I have been writing essays on society and the world for 53 years. Beginning as a freshman in college in 1970, and almost steadily since then, I have paid attention to the most important developments that have made or affected humanity.
During that half-century, as I observed and wrote about human events and the play of events, much has happened. rice field. Terrorism, gas shortages, stagflation, inflation, recessions, globalization, and the Rust Belt. Political parties competed for influence, the Soviet Union collapsed, civil rights advanced, and the world’s population doubled.
Capitalism and technology evolved, media changed, and the effects of global warming began to emerge.
Until about 2015 or 2016, I will write about the development of the world using themes and narratives that I feel are honest and comfortable with and that are generally accepted by most Americans (and many other cultures). I was able to. I am not referring here to my politics or the politics of my readers (which may all be different), but instead to a larger concept that most of us hold.
What I mean is that it was widely believed that society had problems, that it could be solved, that solutions existed, and that sincerity in this endeavor was the prevailing norm — in any case. 2016 or so ago — belief.

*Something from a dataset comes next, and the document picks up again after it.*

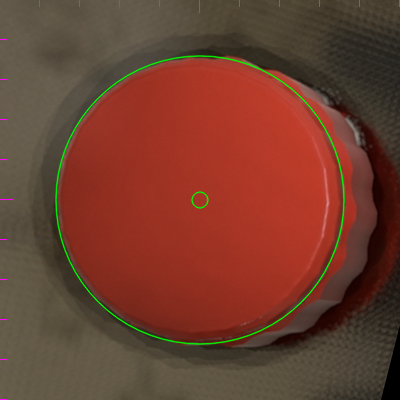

From 1970 to 2016, I found that my columns were read, digested, and associated with nearly every reader. Both the column and the reader were rarely alienated from each other, regardless of the topic, politics, or conclusion of either the column or the reader.
So if I write a “liberal” column and a conservative reader reads it, he may disagree with some of it, but we are all sorts of large-scale, fundamental perspectives. shared.

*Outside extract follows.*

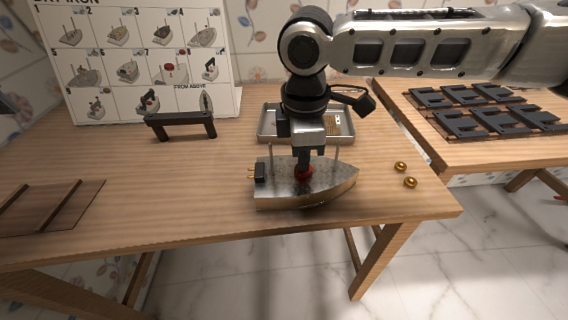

Today, in 2023, that is no longer the case. America has always been diverse and has always had deep divisions — just ask any black man — but today the population is divided in even more fundamental ways. It’s more fundamental than your income level.
Today, we are divided by knowledge and opinion on the greatest big picture of all. In other words, it is questionable whether civilization and organized societies here and around the world will exist in a very continuous way.
For several reasons, I believe that organized societies will collapse well before 2100, as rapid global warming is paramount. Humanity will not go extinct, but we can return to our pre-agricultural lifestyle.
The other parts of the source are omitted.